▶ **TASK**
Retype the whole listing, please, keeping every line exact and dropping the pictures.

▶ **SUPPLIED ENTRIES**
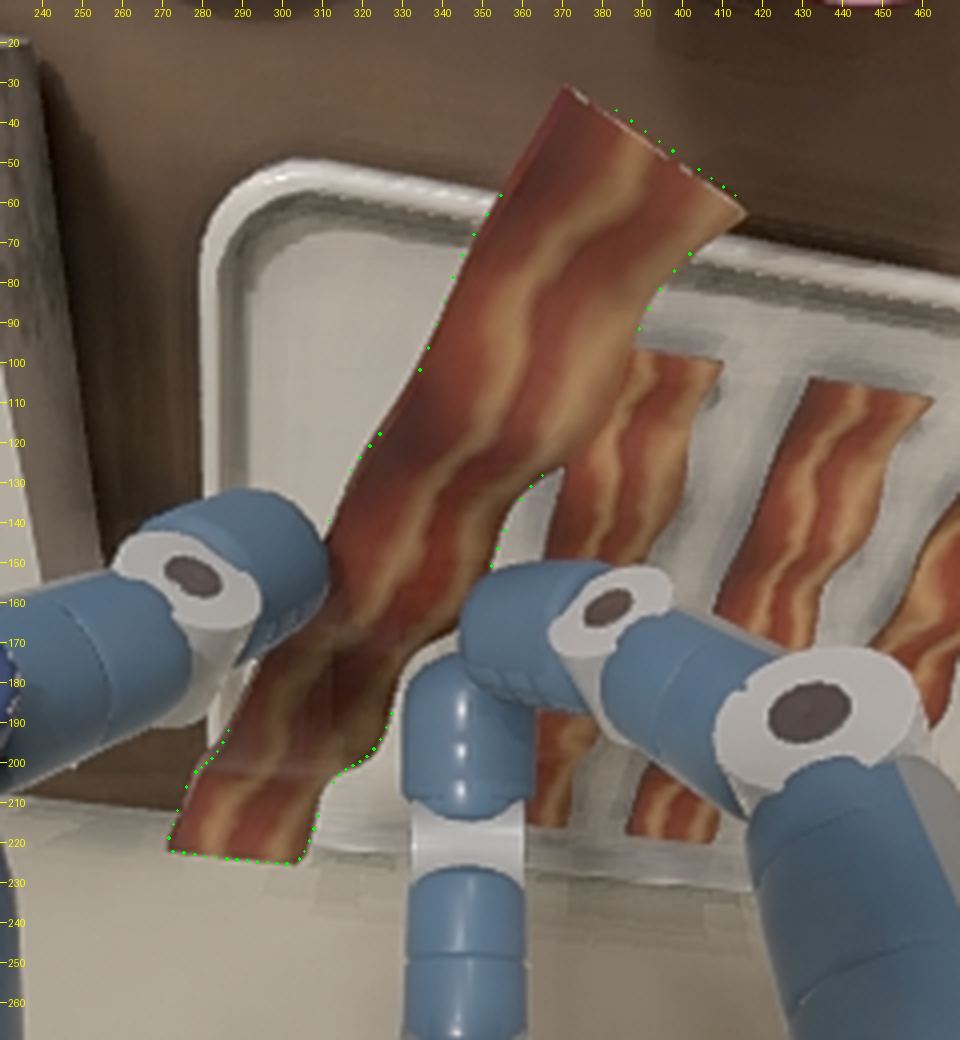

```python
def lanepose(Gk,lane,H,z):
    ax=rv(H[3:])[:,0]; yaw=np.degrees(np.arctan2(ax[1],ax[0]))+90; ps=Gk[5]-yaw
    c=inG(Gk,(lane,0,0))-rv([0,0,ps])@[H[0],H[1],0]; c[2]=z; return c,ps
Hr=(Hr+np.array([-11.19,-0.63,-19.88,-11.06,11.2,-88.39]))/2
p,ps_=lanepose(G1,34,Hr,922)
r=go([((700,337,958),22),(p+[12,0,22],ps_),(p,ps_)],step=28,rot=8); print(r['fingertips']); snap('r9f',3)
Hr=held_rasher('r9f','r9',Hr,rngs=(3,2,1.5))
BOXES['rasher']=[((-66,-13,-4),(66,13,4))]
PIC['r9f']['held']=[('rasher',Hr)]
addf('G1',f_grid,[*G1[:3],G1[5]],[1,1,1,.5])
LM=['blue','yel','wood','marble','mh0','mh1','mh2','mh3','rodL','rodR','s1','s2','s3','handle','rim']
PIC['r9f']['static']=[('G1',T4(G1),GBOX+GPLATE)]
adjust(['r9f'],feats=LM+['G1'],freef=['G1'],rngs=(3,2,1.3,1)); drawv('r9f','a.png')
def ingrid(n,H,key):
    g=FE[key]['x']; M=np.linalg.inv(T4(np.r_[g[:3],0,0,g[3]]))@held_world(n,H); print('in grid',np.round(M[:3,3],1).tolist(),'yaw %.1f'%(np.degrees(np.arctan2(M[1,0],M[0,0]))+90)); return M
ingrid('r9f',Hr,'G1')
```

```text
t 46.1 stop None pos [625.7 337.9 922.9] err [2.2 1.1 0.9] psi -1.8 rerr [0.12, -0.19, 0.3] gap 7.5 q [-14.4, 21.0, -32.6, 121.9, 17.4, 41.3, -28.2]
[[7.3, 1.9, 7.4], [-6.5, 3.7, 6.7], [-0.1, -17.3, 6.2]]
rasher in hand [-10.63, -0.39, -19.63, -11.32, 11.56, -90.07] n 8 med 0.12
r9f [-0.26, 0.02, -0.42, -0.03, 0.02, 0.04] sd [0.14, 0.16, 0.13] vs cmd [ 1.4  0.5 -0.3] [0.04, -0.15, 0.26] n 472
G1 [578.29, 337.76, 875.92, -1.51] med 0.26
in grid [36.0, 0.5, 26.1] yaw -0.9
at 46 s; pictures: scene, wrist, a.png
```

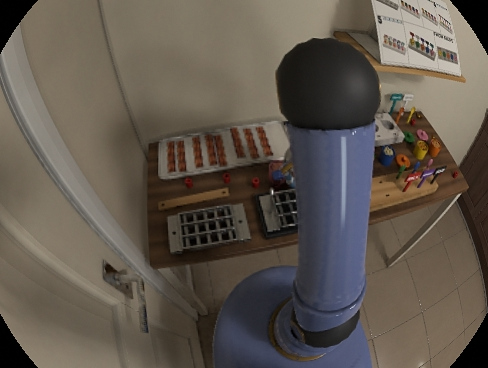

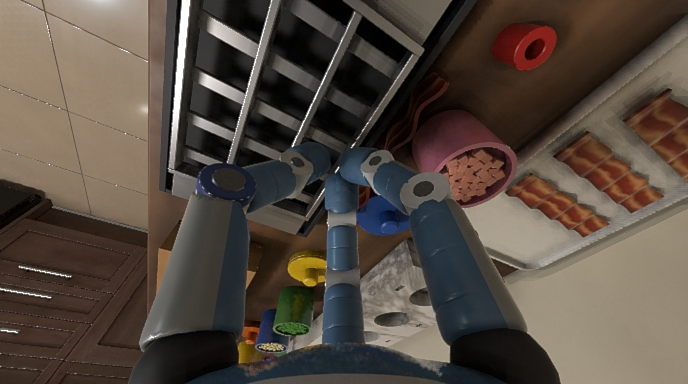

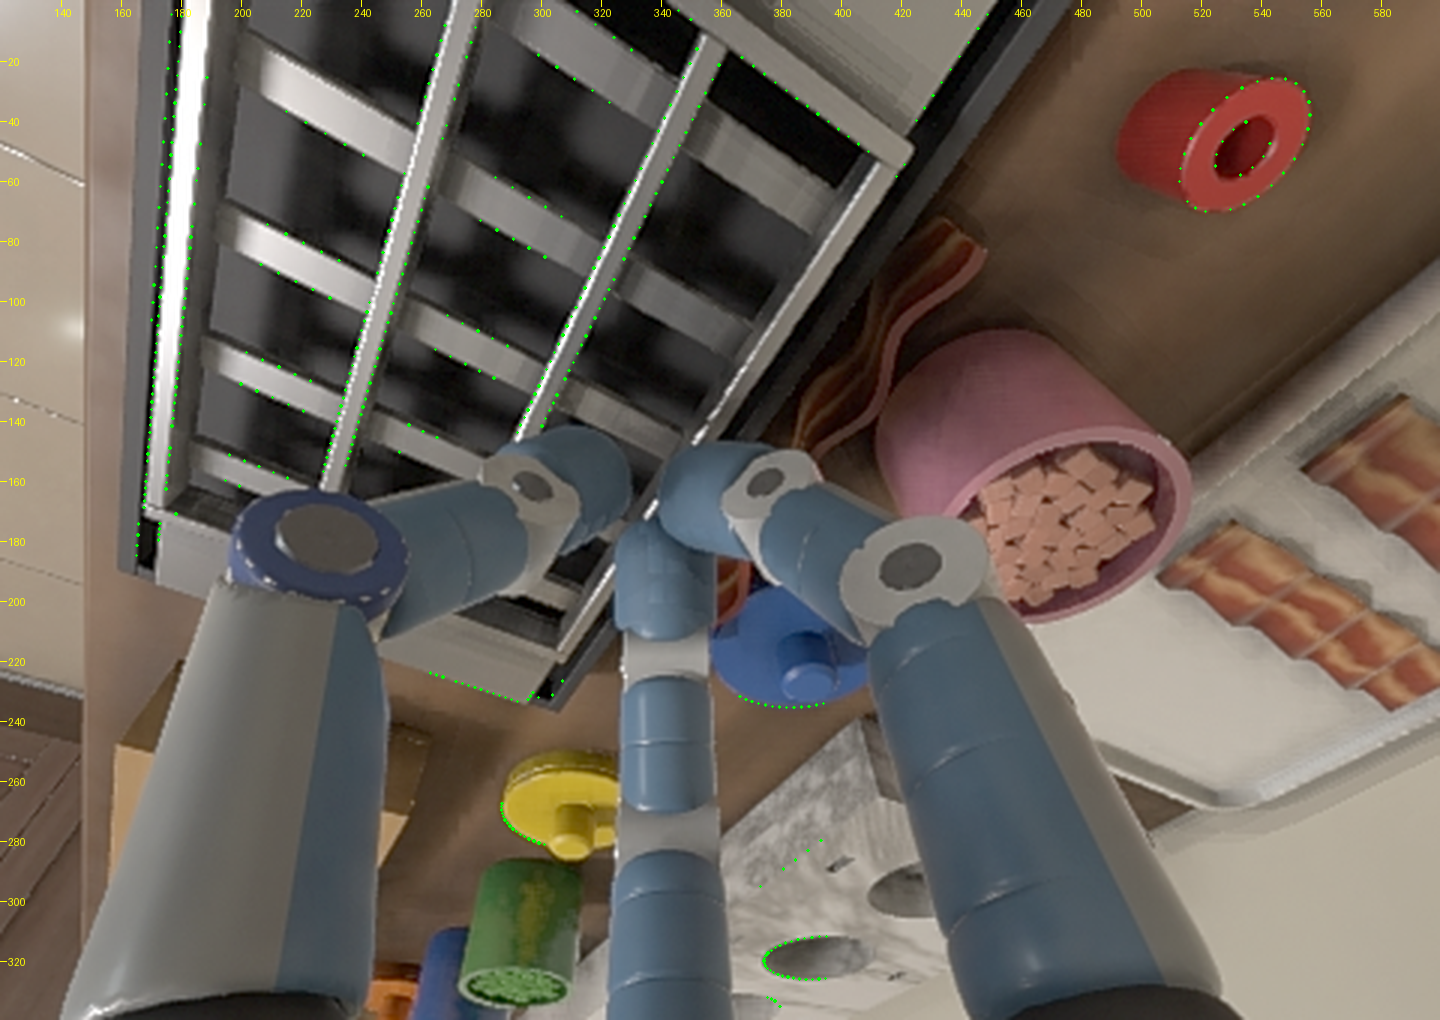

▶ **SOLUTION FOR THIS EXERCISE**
```python
def lanepose(Gk,lane,H,z):
    ax=rv(H[3:])[:,0]; yaw=np.degrees(np.arctan2(ax[1],ax[0]))+90; ps=Gk[5]-yaw
    c=inG(Gk,(lane,0,0))-rv([0,0,ps])@[H[0],H[1],0]; c[2]=z; return c,ps
Hr=(Hr+np.array([-11.19,-0.63,-19.88,-11.06,11.2,-88.39]))/2
p,ps_=lanepose(G1,34,Hr,922)
r=go([((700,337,958),22),(p+[12,0,22],ps_),(p,ps_)],step=28,rot=8); print(r['fingertips']); snap('r9f',3)
Hr=held_rasher('r9f','r9',Hr,rngs=(3,2,1.5))
BOXES['rasher']=[((-66,-13,-4),(66,13,4))]
PIC['r9f']['held']=[('rasher',Hr)]
addf('G1',f_grid,[*G1[:3],G1[5]],[1,1,1,.5])
LM=['blue','yel','wood','marble','mh0','mh1','mh2','mh3','rodL','rodR','s1','s2','s3','handle','rim']
PIC['r9f']['static']=[('G1',T4(G1),GBOX+GPLATE)]
adjust(['r9f'],feats=LM+['G1'],freef=['G1'],rngs=(3,2,1.3,1)); drawv('r9f','a.png')
def ingrid(n,H,key):
    g=FE[key]['x']; M=np.linalg.inv(T4(np.r_[g[:3],0,0,g[3]]))@held_world(n,H); print('in grid',np.round(M[:3,3],1).tolist(),'yaw %.1f'%(np.degrees(np.arctan2(M[1,0],M[0,0]))+90)); return M
ingrid('r9f',Hr,'G1')
```

```text
t 46.1 stop None pos [625.7 337.9 922.9] err [2.2 1.1 0.9] psi -1.8 rerr [0.12, -0.19, 0.3] gap 7.5 q [-14.4, 21.0, -32.6, 121.9, 17.4, 41.3, -28.2]
[[7.3, 1.9, 7.4], [-6.5, 3.7, 6.7], [-0.1, -17.3, 6.2]]
rasher in hand [-10.63, -0.39, -19.63, -11.32, 11.56, -90.07] n 8 med 0.12
r9f [-0.26, 0.02, -0.42, -0.03, 0.02, 0.04] sd [0.14, 0.16, 0.13] vs cmd [ 1.4  0.5 -0.3] [0.04, -0.15, 0.26] n 472
G1 [578.29, 337.76, 875.92, -1.51] med 0.26
in grid [36.0, 0.5, 26.1] yaw -0.9
at 46 s; pictures: scene, wrist, a.png
```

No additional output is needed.